Why the Shah's world toppled: two views; The Rise and Fall of the Shah, by Amin Saikal. Princeton: Princeton University Press. $14.50.; The Fall of the Shah, by Fereydoun Hoveyda. New York: Wyndham Books. $9.95.

The toppled statue of the Shah outside the Officers' Club in Tehran summed it all up. As Christmas 1978 gave way to New Year's 1979, the forces of a truly people's revolution made it increasingly clear that the Shah's days were numbered. Yet in the midst of the tumult, armed guards kept the Officers' Club physically immune from what was happening outside. And around the corner outside the War Ministry, a heavy tank parked in the main entrance had its gun trained permanently down the street to scare any hostile protesters away.

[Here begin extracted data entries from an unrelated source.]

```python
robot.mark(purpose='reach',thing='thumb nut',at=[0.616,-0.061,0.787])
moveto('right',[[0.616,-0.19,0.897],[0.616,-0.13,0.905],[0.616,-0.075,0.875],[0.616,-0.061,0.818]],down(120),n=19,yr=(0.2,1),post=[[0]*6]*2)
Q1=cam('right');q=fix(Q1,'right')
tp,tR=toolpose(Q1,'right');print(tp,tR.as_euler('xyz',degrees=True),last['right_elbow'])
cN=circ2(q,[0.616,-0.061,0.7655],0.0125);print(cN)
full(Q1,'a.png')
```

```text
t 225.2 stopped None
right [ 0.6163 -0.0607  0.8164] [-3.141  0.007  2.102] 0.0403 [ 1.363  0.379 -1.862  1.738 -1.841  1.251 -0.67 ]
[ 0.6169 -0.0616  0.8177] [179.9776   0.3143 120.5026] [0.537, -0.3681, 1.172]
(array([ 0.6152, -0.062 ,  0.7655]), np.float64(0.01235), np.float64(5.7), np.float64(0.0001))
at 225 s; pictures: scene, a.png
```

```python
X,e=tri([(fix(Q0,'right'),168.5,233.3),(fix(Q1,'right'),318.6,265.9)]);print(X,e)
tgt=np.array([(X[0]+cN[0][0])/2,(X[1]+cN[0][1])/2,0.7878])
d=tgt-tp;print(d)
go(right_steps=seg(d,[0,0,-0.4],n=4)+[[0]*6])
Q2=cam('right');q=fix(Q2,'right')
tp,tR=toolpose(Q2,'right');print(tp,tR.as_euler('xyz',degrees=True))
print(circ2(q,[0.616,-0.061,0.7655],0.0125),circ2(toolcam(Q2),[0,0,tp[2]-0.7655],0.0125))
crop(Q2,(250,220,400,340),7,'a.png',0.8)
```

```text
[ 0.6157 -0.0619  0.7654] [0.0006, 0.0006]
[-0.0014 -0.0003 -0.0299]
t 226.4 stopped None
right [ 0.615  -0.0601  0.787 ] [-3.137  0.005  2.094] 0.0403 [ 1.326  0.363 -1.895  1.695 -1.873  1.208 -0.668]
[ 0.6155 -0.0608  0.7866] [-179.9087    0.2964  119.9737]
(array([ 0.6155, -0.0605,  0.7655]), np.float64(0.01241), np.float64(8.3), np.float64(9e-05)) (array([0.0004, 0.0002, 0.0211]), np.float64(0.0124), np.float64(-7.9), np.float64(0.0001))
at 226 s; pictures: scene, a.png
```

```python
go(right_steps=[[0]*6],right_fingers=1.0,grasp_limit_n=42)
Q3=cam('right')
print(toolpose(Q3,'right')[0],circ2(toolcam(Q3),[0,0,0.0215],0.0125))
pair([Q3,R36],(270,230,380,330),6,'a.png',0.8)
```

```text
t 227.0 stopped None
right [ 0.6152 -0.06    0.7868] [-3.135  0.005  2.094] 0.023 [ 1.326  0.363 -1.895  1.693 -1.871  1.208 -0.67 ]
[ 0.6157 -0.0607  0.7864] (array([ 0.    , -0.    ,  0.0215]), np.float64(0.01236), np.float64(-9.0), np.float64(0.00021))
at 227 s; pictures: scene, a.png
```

So it was, until that fateful weekend (Feb. 9-11) of fighting in Tehran, a week after the boisterous return of Ayatollah Khomeini from 14 years of exile, and nearly a month after the Shah's almost smuggled departure from the land he had ruled for nearly four decades. But on the evening of Feb. 12, everything had changed. The tank outside the War Ministry had gone. The statue of Muhammad Reza Shah Pahlavi outside the Officers' Club was on its side -- unsung, abandoned, unattended. In a twinkling of an eye almost, the Shah's trumpeted "great civilization" had crumbled into ashes. And as a final and revealing indignity, the armed forces -- trained for so long to be loyal to the last to their monarch -- had packed up and gone home.

These two books offer an explanation of what went wrong -- or more particularly of what went wrong with the Shah and the institution of monarchy in Iran.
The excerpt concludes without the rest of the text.